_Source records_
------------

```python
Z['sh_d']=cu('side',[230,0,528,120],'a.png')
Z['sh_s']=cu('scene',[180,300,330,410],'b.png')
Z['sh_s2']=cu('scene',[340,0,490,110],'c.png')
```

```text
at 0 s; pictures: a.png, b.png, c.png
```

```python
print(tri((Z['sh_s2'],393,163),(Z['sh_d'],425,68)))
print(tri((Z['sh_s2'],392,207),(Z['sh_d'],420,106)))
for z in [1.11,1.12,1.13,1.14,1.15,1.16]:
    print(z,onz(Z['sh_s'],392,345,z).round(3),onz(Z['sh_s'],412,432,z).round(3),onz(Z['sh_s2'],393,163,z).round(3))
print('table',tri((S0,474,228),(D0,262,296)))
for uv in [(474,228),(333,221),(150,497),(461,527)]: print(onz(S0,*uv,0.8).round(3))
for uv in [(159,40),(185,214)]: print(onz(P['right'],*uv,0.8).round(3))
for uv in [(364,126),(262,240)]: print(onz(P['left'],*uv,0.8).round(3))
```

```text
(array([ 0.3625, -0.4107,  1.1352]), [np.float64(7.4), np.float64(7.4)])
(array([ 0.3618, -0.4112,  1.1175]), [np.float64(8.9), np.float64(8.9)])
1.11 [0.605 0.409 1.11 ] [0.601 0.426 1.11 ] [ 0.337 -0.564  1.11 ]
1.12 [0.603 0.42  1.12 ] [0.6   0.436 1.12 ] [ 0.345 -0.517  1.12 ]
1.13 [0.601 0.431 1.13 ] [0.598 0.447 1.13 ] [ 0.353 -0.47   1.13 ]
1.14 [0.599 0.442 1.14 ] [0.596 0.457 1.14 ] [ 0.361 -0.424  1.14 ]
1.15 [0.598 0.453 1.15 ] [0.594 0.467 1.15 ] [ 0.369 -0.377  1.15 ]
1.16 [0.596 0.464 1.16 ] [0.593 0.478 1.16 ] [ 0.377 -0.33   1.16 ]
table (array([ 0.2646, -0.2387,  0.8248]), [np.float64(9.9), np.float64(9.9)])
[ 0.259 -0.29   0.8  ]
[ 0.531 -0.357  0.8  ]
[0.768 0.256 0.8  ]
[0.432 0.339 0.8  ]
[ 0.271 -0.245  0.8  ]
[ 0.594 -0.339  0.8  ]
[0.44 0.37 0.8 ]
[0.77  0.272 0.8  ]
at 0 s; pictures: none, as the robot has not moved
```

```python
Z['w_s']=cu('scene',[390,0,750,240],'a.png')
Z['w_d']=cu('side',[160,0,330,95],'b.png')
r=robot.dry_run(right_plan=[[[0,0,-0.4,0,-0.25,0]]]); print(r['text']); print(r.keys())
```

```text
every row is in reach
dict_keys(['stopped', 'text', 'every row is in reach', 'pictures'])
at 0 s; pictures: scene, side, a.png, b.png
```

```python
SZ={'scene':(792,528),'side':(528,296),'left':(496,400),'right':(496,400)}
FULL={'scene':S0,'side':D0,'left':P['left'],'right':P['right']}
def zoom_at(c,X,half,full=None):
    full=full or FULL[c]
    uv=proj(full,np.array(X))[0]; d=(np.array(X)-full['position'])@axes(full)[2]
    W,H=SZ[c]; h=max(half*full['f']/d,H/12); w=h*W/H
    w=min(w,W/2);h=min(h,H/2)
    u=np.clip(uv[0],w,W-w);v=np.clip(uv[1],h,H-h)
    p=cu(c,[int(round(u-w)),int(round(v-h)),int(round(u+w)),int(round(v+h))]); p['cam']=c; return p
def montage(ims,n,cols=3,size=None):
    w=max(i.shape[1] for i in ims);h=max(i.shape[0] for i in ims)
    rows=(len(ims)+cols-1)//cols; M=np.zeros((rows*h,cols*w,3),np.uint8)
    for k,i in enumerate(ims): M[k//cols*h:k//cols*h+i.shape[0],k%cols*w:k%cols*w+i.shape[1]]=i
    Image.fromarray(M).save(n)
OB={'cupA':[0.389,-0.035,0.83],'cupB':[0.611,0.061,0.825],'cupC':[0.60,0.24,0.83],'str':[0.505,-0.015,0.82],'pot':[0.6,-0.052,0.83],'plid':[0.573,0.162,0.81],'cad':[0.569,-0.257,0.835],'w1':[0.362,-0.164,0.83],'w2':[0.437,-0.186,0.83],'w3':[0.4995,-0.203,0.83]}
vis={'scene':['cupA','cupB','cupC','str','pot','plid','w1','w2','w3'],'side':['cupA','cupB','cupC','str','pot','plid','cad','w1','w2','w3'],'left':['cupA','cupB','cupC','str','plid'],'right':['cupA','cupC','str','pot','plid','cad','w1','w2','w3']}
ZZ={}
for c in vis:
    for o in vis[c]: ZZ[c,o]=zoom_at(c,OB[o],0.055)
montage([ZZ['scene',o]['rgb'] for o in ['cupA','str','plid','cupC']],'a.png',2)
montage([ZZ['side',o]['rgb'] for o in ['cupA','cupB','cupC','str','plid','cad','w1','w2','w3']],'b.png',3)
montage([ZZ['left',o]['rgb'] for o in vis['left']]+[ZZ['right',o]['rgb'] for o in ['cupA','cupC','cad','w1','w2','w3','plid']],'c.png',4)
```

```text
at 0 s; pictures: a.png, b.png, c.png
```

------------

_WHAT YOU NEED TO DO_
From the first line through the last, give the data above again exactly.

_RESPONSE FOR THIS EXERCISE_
```python
Z['sh_d']=cu('side',[230,0,528,120],'a.png')
Z['sh_s']=cu('scene',[180,300,330,410],'b.png')
Z['sh_s2']=cu('scene',[340,0,490,110],'c.png')
```

```text
at 0 s; pictures: a.png, b.png, c.png
```

```python
print(tri((Z['sh_s2'],393,163),(Z['sh_d'],425,68)))
print(tri((Z['sh_s2'],392,207),(Z['sh_d'],420,106)))
for z in [1.11,1.12,1.13,1.14,1.15,1.16]:
    print(z,onz(Z['sh_s'],392,345,z).round(3),onz(Z['sh_s'],412,432,z).round(3),onz(Z['sh_s2'],393,163,z).round(3))
print('table',tri((S0,474,228),(D0,262,296)))
for uv in [(474,228),(333,221),(150,497),(461,527)]: print(onz(S0,*uv,0.8).round(3))
for uv in [(159,40),(185,214)]: print(onz(P['right'],*uv,0.8).round(3))
for uv in [(364,126),(262,240)]: print(onz(P['left'],*uv,0.8).round(3))
```

```text
(array([ 0.3625, -0.4107,  1.1352]), [np.float64(7.4), np.float64(7.4)])
(array([ 0.3618, -0.4112,  1.1175]), [np.float64(8.9), np.float64(8.9)])
1.11 [0.605 0.409 1.11 ] [0.601 0.426 1.11 ] [ 0.337 -0.564  1.11 ]
1.12 [0.603 0.42  1.12 ] [0.6   0.436 1.12 ] [ 0.345 -0.517  1.12 ]
1.13 [0.601 0.431 1.13 ] [0.598 0.447 1.13 ] [ 0.353 -0.47   1.13 ]
1.14 [0.599 0.442 1.14 ] [0.596 0.457 1.14 ] [ 0.361 -0.424  1.14 ]
1.15 [0.598 0.453 1.15 ] [0.594 0.467 1.15 ] [ 0.369 -0.377  1.15 ]
1.16 [0.596 0.464 1.16 ] [0.593 0.478 1.16 ] [ 0.377 -0.33   1.16 ]
table (array([ 0.2646, -0.2387,  0.8248]), [np.float64(9.9), np.float64(9.9)])
[ 0.259 -0.29   0.8  ]
[ 0.531 -0.357  0.8  ]
[0.768 0.256 0.8  ]
[0.432 0.339 0.8  ]
[ 0.271 -0.245  0.8  ]
[ 0.594 -0.339  0.8  ]
[0.44 0.37 0.8 ]
[0.77  0.272 0.8  ]
at 0 s; pictures: none, as the robot has not moved
```

```python
Z['w_s']=cu('scene',[390,0,750,240],'a.png')
Z['w_d']=cu('side',[160,0,330,95],'b.png')
r=robot.dry_run(right_plan=[[[0,0,-0.4,0,-0.25,0]]]); print(r['text']); print(r.keys())
```

```text
every row is in reach
dict_keys(['stopped', 'text', 'every row is in reach', 'pictures'])
at 0 s; pictures: scene, side, a.png, b.png
```

```python
SZ={'scene':(792,528),'side':(528,296),'left':(496,400),'right':(496,400)}
FULL={'scene':S0,'side':D0,'left':P['left'],'right':P['right']}
def zoom_at(c,X,half,full=None):
    full=full or FULL[c]
    uv=proj(full,np.array(X))[0]; d=(np.array(X)-full['position'])@axes(full)[2]
    W,H=SZ[c]; h=max(half*full['f']/d,H/12); w=h*W/H
    w=min(w,W/2);h=min(h,H/2)
    u=np.clip(uv[0],w,W-w);v=np.clip(uv[1],h,H-h)
    p=cu(c,[int(round(u-w)),int(round(v-h)),int(round(u+w)),int(round(v+h))]); p['cam']=c; return p
def montage(ims,n,cols=3,size=None):
    w=max(i.shape[1] for i in ims);h=max(i.shape[0] for i in ims)
    rows=(len(ims)+cols-1)//cols; M=np.zeros((rows*h,cols*w,3),np.uint8)
    for k,i in enumerate(ims): M[k//cols*h:k//cols*h+i.shape[0],k%cols*w:k%cols*w+i.shape[1]]=i
    Image.fromarray(M).save(n)
OB={'cupA':[0.389,-0.035,0.83],'cupB':[0.611,0.061,0.825],'cupC':[0.60,0.24,0.83],'str':[0.505,-0.015,0.82],'pot':[0.6,-0.052,0.83],'plid':[0.573,0.162,0.81],'cad':[0.569,-0.257,0.835],'w1':[0.362,-0.164,0.83],'w2':[0.437,-0.186,0.83],'w3':[0.4995,-0.203,0.83]}
vis={'scene':['cupA','cupB','cupC','str','pot','plid','w1','w2','w3'],'side':['cupA','cupB','cupC','str','pot','plid','cad','w1','w2','w3'],'left':['cupA','cupB','cupC','str','plid'],'right':['cupA','cupC','str','pot','plid','cad','w1','w2','w3']}
ZZ={}
for c in vis:
    for o in vis[c]: ZZ[c,o]=zoom_at(c,OB[o],0.055)
montage([ZZ['scene',o]['rgb'] for o in ['cupA','str','plid','cupC']],'a.png',2)
montage([ZZ['side',o]['rgb'] for o in ['cupA','cupB','cupC','str','plid','cad','w1','w2','w3']],'b.png',3)
montage([ZZ['left',o]['rgb'] for o in vis['left']]+[ZZ['right',o]['rgb'] for o in ['cupA','cupC','cad','w1','w2','w3','plid']],'c.png',4)
```

```text
at 0 s; pictures: a.png, b.png, c.png
```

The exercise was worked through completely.